Hints to Avoid Deal Breakers When Selling a Business
Most small business owners are not familiar with the dynamics of selling a business because they have never sold one before. Most people only buy or sell a business once in a lifetime. While there are lots of potential deal breakers, avoiding the following ten mistakes will help to lessen the probability of having a business transfer transaction never get to contract closure:
- Neglecting to run your business operations as usual until the entity is transferred to the new owner(s). Do not take for granted that your business will continue to run by itself with the same success and profitability if you decide to cut back on spending the normal amounts of time and money normally needed to sustain operations. A prospective buyer can be easily scared away evenif he/she sees a short-term downtrend in sales and profitability.
- Overpricing the business – be realistic and cognizant not only of the current financial climate (e.g., lending availability, economic indicators, etc.) but you must take into account the current state of buyer psychology that is driving business acquisition activity trends.
- Breaching the confidentiality of the sale – keep all conversations private and be sensitive that your employees may be quick to notice changes in your behavior.
- Not preparing for the sale far enough in advance – have your financial documents up to date and easily accessible. Make your accountant and lawyer aware of your intentions and make sure that they respond to all requests in a timely manner.
- Not anticipating buyer requests and questions – learn to anticipate from prior discussions with former prospective buyers as to what types of questions will be asked and be prepared to back up your answers with documentation that substantiates your feedback.

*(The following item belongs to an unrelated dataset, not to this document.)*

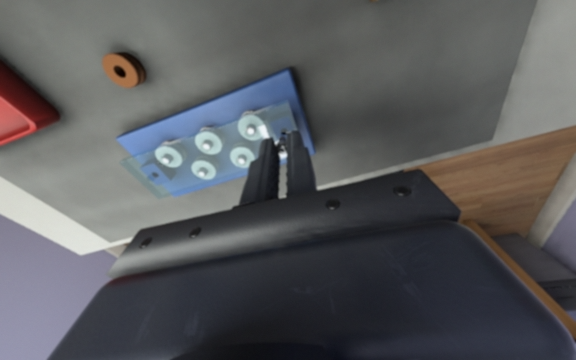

- Not expecting to stay long enough for the transition period – the complexity of the type of business you are selling usually determines how long a buyer expects a seller to stay on for training and consultation. Be realistic and expect to provide the amount of time that you would expect if you were the buyer.
- Not expecting to sign a non-compete agreement – family members might have to be included as well. This usually is a mandatory requirement and a deal-breaker if an owner does not agree to sign a non-compete agreement.
- Being inflexible in structuring the transaction – example: expecting an all cash deal. Having a realistic understanding of the current economic climate, including lending availability and buyer willingness to take risks are strong factors that need to be considered when structuring a business sale transaction.
- Being unwilling to negotiate by being inflexible and unconcerned that all parties on the buy and sell sides need to consider their part of the deal as a “win.” This is critical to making any deal happen. If either party does not feel that they are obtaining what they want out of the deal, it will never get to closing.
- Not facilitating the closing process in a timely, efficient manner. TIME IS THE KILLER OF ALL DEALS.